The larger layers of LSMT have enormous size and should be accessed/built as rare as possible.
Being able to predict that given element exists in the larger layers at all is quite a bonus. You can skip reading megabytes of data.
The rareness of building of the larger layers justifies training deep neural model for them.
I cannot verify existence of LSMT backend for major SQL DB engines, but NoSQL engines use it a plenty: https://en.wikipedia.org/wiki/Log-structured_merge-tree
I'm just waiting for it to make it into one of the big PG providers.
Isn't Peloton close? http://pelotondb.io/
> For efficiency reasons it is common not to index every single key of the sorted records, rather only the
key of every n-th record, i.e., the first key of a page.  This helps to significantly reduce the number of
keys the index has to store without any significant performance penalty
Is this true of B-Tree indexes in Postgres, for example?
In particular, one could argue that it is true for clustered indexes (e.g. in SQL Server or MySQL/InnoDB).
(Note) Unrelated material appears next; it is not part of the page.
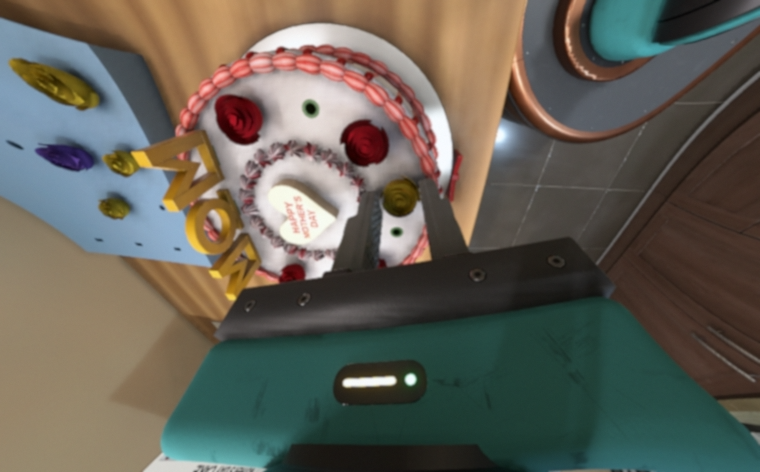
In that case the table is actually in an ordered fashion and happens to be identical to the leaf-node-level of the index. However, if you argue that this level doesn't belong to the index but is just the payload, the level above the leaf nodes is as they say: it has one pointer per page.
Did adding the "Data Storage and Retrieval as an ML Task" synopsis make it less appealing?
The maths used to discover nuclear weapons weren't dangerous. What was dangerous was that the maths happened to align with our physical world.
At the end of the day we are still building a powerful new technology. To assume it will be completely harmless is naive. No technology is completely harmless. But at least our previous inventions didn't sprout minds of their own. And have desires and plans independent of their creators.